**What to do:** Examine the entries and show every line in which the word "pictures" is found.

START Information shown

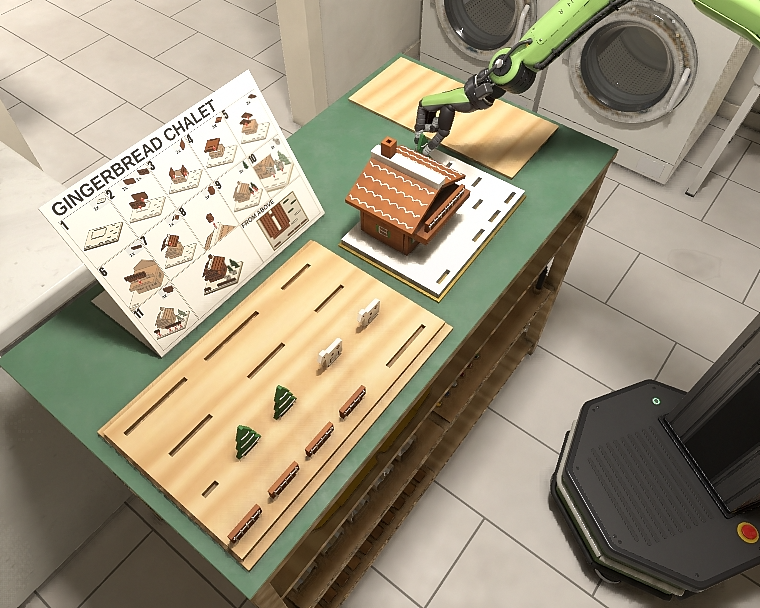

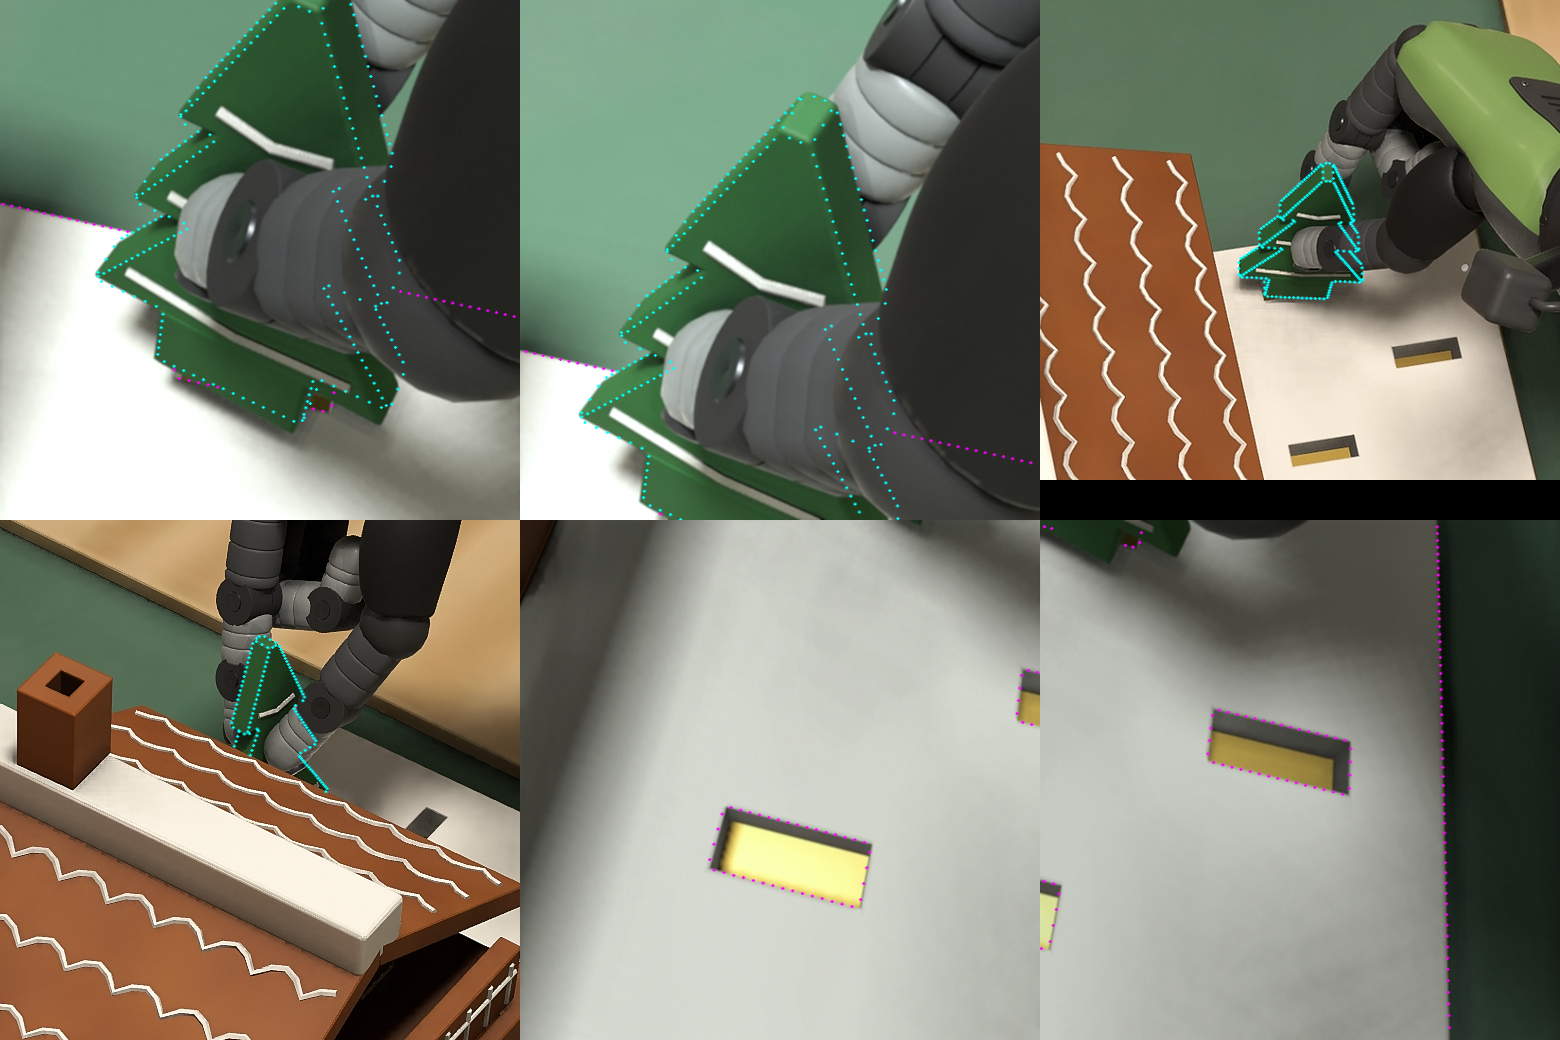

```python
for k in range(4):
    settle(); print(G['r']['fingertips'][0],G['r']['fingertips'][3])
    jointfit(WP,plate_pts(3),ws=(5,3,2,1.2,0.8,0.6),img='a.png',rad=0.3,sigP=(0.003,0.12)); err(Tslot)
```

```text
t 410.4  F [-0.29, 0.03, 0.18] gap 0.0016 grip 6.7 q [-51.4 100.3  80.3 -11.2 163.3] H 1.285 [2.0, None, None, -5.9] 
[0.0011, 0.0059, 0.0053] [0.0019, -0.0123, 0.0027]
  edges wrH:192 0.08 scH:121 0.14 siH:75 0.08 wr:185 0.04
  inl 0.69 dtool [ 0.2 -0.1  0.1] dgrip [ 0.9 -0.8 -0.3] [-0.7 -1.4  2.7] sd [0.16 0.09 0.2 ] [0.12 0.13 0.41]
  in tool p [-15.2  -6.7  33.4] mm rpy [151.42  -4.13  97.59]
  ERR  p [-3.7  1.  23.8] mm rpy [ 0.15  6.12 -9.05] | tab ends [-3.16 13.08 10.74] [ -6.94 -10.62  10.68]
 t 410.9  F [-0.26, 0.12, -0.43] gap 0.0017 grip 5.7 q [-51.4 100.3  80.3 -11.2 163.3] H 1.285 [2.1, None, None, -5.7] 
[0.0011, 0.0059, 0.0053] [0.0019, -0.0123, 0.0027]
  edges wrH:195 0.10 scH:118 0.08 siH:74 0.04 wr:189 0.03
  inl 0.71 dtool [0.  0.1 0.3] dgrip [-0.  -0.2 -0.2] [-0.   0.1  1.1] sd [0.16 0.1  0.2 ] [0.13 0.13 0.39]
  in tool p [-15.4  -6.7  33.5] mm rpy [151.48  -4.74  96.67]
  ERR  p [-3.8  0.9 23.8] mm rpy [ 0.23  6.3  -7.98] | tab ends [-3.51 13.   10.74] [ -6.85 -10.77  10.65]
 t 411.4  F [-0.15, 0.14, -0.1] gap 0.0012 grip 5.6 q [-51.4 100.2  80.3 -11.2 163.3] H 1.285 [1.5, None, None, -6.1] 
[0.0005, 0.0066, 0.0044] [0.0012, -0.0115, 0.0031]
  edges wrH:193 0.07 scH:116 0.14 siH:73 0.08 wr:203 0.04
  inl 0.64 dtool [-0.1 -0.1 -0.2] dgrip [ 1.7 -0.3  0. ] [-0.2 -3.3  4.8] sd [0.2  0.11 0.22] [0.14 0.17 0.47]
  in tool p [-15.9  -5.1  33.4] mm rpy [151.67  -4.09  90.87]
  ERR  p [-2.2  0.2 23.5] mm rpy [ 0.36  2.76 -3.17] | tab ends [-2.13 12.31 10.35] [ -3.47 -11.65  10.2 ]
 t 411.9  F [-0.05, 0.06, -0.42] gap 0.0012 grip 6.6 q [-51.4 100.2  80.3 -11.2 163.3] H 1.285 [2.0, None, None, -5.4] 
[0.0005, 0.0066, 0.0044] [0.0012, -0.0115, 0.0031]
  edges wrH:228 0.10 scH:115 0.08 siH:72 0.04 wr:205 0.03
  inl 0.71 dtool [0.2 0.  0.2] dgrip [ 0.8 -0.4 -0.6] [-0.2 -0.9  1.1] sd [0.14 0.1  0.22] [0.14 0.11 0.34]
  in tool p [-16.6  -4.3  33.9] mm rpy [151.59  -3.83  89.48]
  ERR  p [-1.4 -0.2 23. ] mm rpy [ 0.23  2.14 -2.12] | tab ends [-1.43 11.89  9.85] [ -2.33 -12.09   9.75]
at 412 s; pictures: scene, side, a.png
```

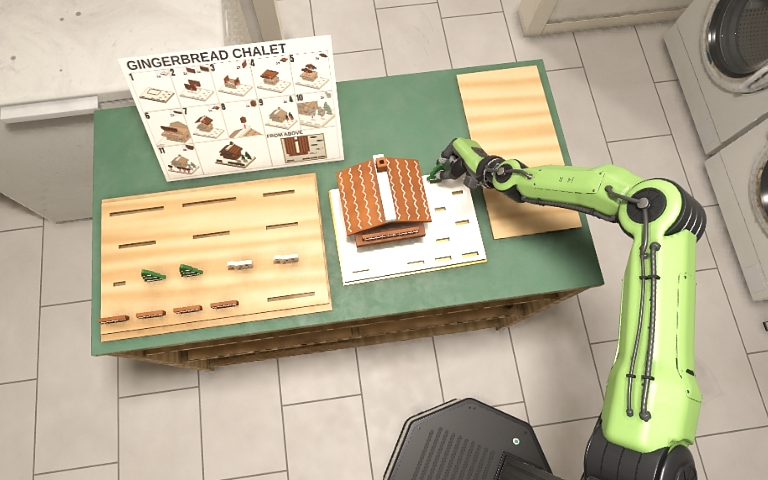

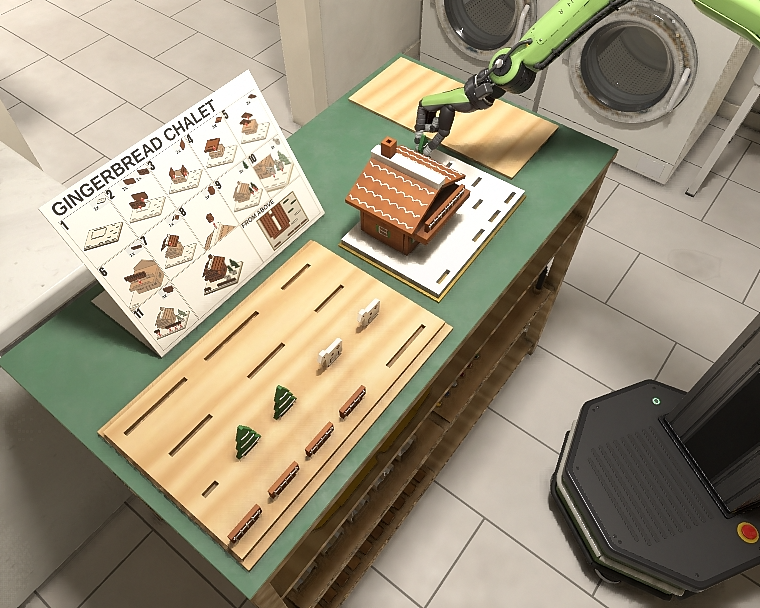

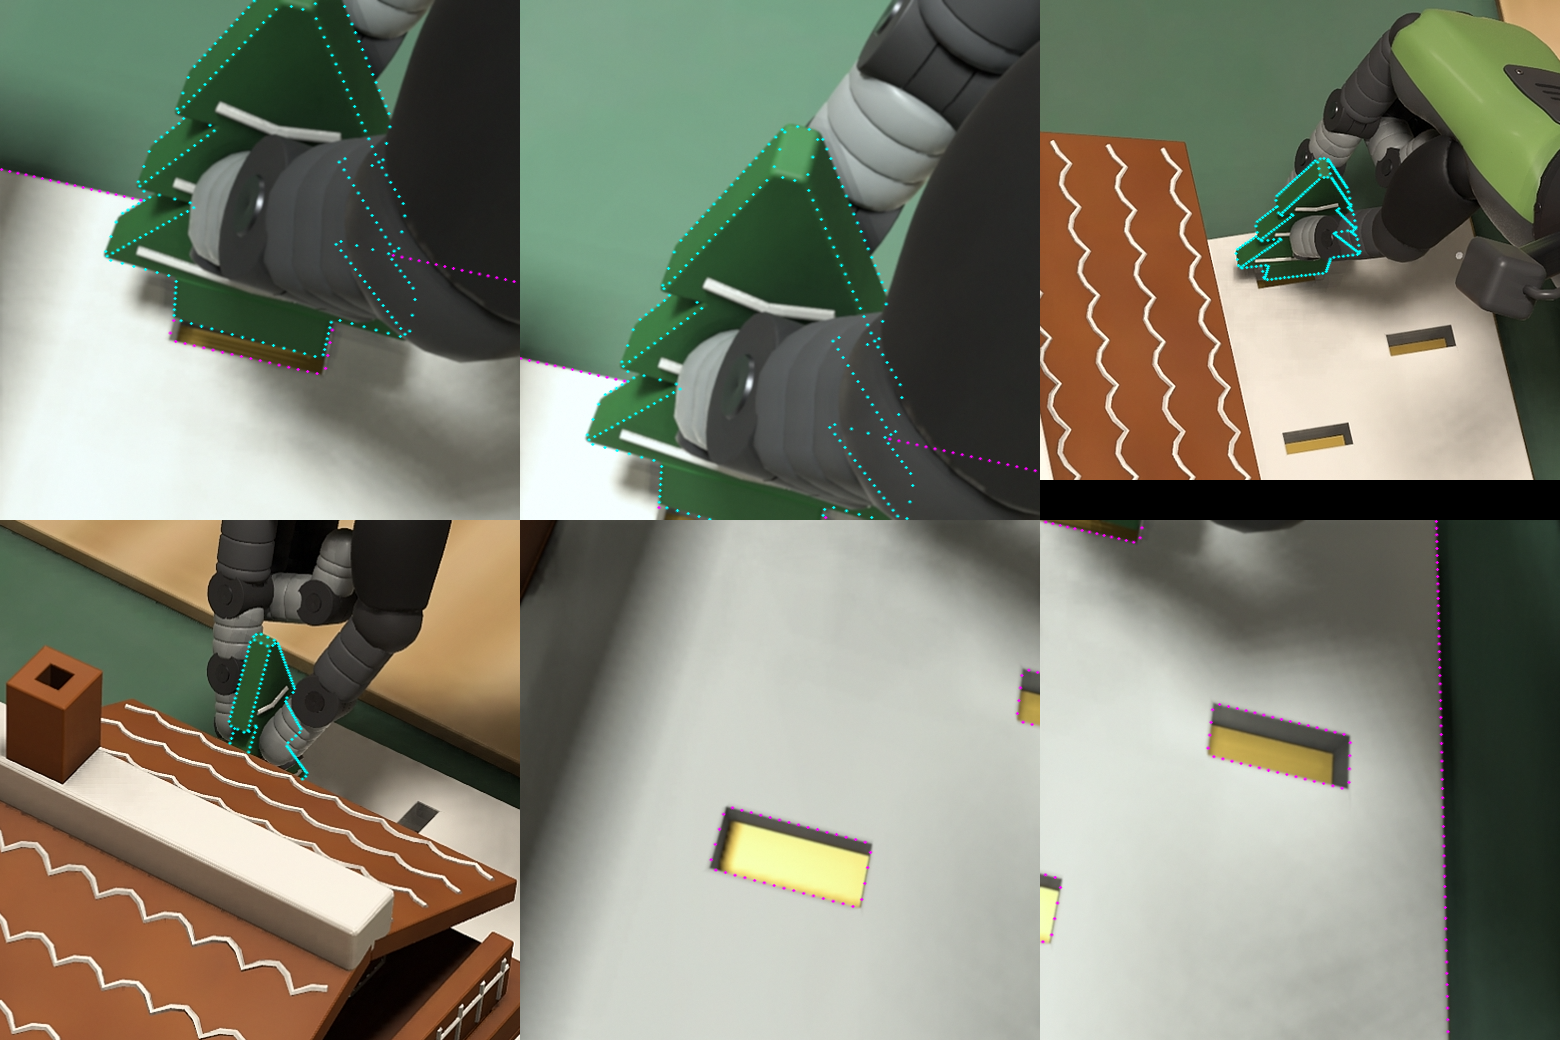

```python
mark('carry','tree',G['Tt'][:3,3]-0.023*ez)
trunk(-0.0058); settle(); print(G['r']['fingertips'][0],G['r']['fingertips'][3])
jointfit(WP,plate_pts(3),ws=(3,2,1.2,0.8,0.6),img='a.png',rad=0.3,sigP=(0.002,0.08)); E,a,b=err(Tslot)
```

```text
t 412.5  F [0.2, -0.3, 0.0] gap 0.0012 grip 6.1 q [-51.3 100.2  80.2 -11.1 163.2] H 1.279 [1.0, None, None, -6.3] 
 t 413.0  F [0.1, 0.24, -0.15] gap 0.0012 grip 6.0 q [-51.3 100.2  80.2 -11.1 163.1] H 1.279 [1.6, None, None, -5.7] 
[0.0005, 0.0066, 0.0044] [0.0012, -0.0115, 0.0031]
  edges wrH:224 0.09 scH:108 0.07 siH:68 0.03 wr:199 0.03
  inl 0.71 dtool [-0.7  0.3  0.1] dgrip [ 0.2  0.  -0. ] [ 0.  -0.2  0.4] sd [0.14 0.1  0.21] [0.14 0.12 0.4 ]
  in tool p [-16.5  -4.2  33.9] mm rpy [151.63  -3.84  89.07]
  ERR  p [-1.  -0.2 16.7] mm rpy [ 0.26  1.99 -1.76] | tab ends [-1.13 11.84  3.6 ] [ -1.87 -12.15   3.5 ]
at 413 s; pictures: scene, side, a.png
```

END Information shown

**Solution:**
at 412 s; pictures: scene, side, a.png
at 413 s; pictures: scene, side, a.png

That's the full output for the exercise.